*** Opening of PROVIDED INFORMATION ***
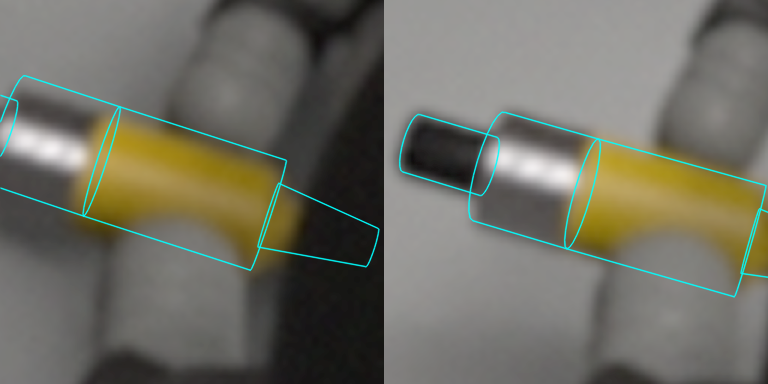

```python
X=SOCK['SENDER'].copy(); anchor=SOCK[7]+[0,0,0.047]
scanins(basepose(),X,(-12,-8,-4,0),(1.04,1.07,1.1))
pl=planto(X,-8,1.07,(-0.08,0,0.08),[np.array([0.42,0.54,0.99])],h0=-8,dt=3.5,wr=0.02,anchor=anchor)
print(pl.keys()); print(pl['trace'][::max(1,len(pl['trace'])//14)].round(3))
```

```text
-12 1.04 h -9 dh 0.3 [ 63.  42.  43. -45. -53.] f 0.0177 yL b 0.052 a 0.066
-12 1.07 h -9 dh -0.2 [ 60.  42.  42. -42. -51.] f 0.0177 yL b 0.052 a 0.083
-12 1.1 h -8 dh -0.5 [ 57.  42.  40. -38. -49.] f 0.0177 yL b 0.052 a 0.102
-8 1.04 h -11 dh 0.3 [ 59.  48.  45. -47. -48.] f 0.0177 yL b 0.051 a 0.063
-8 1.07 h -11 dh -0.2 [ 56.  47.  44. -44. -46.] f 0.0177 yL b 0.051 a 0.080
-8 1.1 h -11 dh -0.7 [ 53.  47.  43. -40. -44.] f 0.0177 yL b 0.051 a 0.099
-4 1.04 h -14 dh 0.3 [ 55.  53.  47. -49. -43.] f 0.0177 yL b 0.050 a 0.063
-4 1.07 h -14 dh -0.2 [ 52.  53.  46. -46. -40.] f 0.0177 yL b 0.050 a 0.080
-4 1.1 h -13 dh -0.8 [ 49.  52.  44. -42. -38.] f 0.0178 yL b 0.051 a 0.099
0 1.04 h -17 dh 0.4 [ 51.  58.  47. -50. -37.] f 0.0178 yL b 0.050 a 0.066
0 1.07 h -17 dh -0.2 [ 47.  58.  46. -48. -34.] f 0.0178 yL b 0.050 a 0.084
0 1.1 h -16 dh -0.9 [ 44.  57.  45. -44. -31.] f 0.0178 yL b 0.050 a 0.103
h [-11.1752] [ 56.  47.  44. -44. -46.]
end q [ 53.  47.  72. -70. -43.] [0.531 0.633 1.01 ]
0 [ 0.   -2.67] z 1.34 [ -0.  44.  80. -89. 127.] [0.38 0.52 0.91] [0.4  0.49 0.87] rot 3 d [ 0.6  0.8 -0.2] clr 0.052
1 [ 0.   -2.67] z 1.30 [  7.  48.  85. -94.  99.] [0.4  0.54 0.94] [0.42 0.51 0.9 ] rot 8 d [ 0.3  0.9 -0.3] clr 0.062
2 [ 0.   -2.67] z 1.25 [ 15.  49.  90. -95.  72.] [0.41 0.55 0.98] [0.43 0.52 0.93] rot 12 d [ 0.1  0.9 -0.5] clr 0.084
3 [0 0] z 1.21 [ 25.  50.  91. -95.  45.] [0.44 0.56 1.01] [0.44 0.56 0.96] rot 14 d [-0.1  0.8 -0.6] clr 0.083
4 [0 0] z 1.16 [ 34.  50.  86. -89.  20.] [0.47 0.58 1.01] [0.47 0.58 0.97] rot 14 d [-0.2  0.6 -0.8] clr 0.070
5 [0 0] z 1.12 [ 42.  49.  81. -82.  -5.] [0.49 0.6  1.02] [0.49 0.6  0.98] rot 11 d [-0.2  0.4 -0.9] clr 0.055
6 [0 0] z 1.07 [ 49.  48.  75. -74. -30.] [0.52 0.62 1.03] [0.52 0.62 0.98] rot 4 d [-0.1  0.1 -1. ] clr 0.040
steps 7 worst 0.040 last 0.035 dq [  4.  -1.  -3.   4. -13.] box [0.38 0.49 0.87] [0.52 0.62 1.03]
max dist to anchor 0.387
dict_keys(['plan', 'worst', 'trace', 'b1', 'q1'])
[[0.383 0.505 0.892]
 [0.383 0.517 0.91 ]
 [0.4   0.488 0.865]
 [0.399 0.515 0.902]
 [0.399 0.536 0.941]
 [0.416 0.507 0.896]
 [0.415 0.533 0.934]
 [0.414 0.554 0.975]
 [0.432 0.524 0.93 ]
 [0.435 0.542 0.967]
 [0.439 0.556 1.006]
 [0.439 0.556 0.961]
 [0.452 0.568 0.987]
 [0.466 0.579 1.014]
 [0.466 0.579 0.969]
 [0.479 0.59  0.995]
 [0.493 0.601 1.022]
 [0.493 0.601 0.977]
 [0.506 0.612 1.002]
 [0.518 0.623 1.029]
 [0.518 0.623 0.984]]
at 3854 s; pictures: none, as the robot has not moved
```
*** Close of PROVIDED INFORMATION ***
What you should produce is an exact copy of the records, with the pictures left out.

```python
X=SOCK['SENDER'].copy(); anchor=SOCK[7]+[0,0,0.047]
scanins(basepose(),X,(-12,-8,-4,0),(1.04,1.07,1.1))
pl=planto(X,-8,1.07,(-0.08,0,0.08),[np.array([0.42,0.54,0.99])],h0=-8,dt=3.5,wr=0.02,anchor=anchor)
print(pl.keys()); print(pl['trace'][::max(1,len(pl['trace'])//14)].round(3))
```

```text
-12 1.04 h -9 dh 0.3 [ 63.  42.  43. -45. -53.] f 0.0177 yL b 0.052 a 0.066
-12 1.07 h -9 dh -0.2 [ 60.  42.  42. -42. -51.] f 0.0177 yL b 0.052 a 0.083
-12 1.1 h -8 dh -0.5 [ 57.  42.  40. -38. -49.] f 0.0177 yL b 0.052 a 0.102
-8 1.04 h -11 dh 0.3 [ 59.  48.  45. -47. -48.] f 0.0177 yL b 0.051 a 0.063
-8 1.07 h -11 dh -0.2 [ 56.  47.  44. -44. -46.] f 0.0177 yL b 0.051 a 0.080
-8 1.1 h -11 dh -0.7 [ 53.  47.  43. -40. -44.] f 0.0177 yL b 0.051 a 0.099
-4 1.04 h -14 dh 0.3 [ 55.  53.  47. -49. -43.] f 0.0177 yL b 0.050 a 0.063
-4 1.07 h -14 dh -0.2 [ 52.  53.  46. -46. -40.] f 0.0177 yL b 0.050 a 0.080
-4 1.1 h -13 dh -0.8 [ 49.  52.  44. -42. -38.] f 0.0178 yL b 0.051 a 0.099
0 1.04 h -17 dh 0.4 [ 51.  58.  47. -50. -37.] f 0.0178 yL b 0.050 a 0.066
0 1.07 h -17 dh -0.2 [ 47.  58.  46. -48. -34.] f 0.0178 yL b 0.050 a 0.084
0 1.1 h -16 dh -0.9 [ 44.  57.  45. -44. -31.] f 0.0178 yL b 0.050 a 0.103
h [-11.1752] [ 56.  47.  44. -44. -46.]
end q [ 53.  47.  72. -70. -43.] [0.531 0.633 1.01 ]
0 [ 0.   -2.67] z 1.34 [ -0.  44.  80. -89. 127.] [0.38 0.52 0.91] [0.4  0.49 0.87] rot 3 d [ 0.6  0.8 -0.2] clr 0.052
1 [ 0.   -2.67] z 1.30 [  7.  48.  85. -94.  99.] [0.4  0.54 0.94] [0.42 0.51 0.9 ] rot 8 d [ 0.3  0.9 -0.3] clr 0.062
2 [ 0.   -2.67] z 1.25 [ 15.  49.  90. -95.  72.] [0.41 0.55 0.98] [0.43 0.52 0.93] rot 12 d [ 0.1  0.9 -0.5] clr 0.084
3 [0 0] z 1.21 [ 25.  50.  91. -95.  45.] [0.44 0.56 1.01] [0.44 0.56 0.96] rot 14 d [-0.1  0.8 -0.6] clr 0.083
4 [0 0] z 1.16 [ 34.  50.  86. -89.  20.] [0.47 0.58 1.01] [0.47 0.58 0.97] rot 14 d [-0.2  0.6 -0.8] clr 0.070
5 [0 0] z 1.12 [ 42.  49.  81. -82.  -5.] [0.49 0.6  1.02] [0.49 0.6  0.98] rot 11 d [-0.2  0.4 -0.9] clr 0.055
6 [0 0] z 1.07 [ 49.  48.  75. -74. -30.] [0.52 0.62 1.03] [0.52 0.62 0.98] rot 4 d [-0.1  0.1 -1. ] clr 0.040
steps 7 worst 0.040 last 0.035 dq [  4.  -1.  -3.   4. -13.] box [0.38 0.49 0.87] [0.52 0.62 1.03]
max dist to anchor 0.387
dict_keys(['plan', 'worst', 'trace', 'b1', 'q1'])
[[0.383 0.505 0.892]
 [0.383 0.517 0.91 ]
 [0.4   0.488 0.865]
 [0.399 0.515 0.902]
 [0.399 0.536 0.941]
 [0.416 0.507 0.896]
 [0.415 0.533 0.934]
 [0.414 0.554 0.975]
 [0.432 0.524 0.93 ]
 [0.435 0.542 0.967]
 [0.439 0.556 1.006]
 [0.439 0.556 0.961]
 [0.452 0.568 0.987]
 [0.466 0.579 1.014]
 [0.466 0.579 0.969]
 [0.479 0.59  0.995]
 [0.493 0.601 1.022]
 [0.493 0.601 0.977]
 [0.506 0.612 1.002]
 [0.518 0.623 1.029]
 [0.518 0.623 0.984]]
at 3854 s; pictures: none, as the robot has not moved
```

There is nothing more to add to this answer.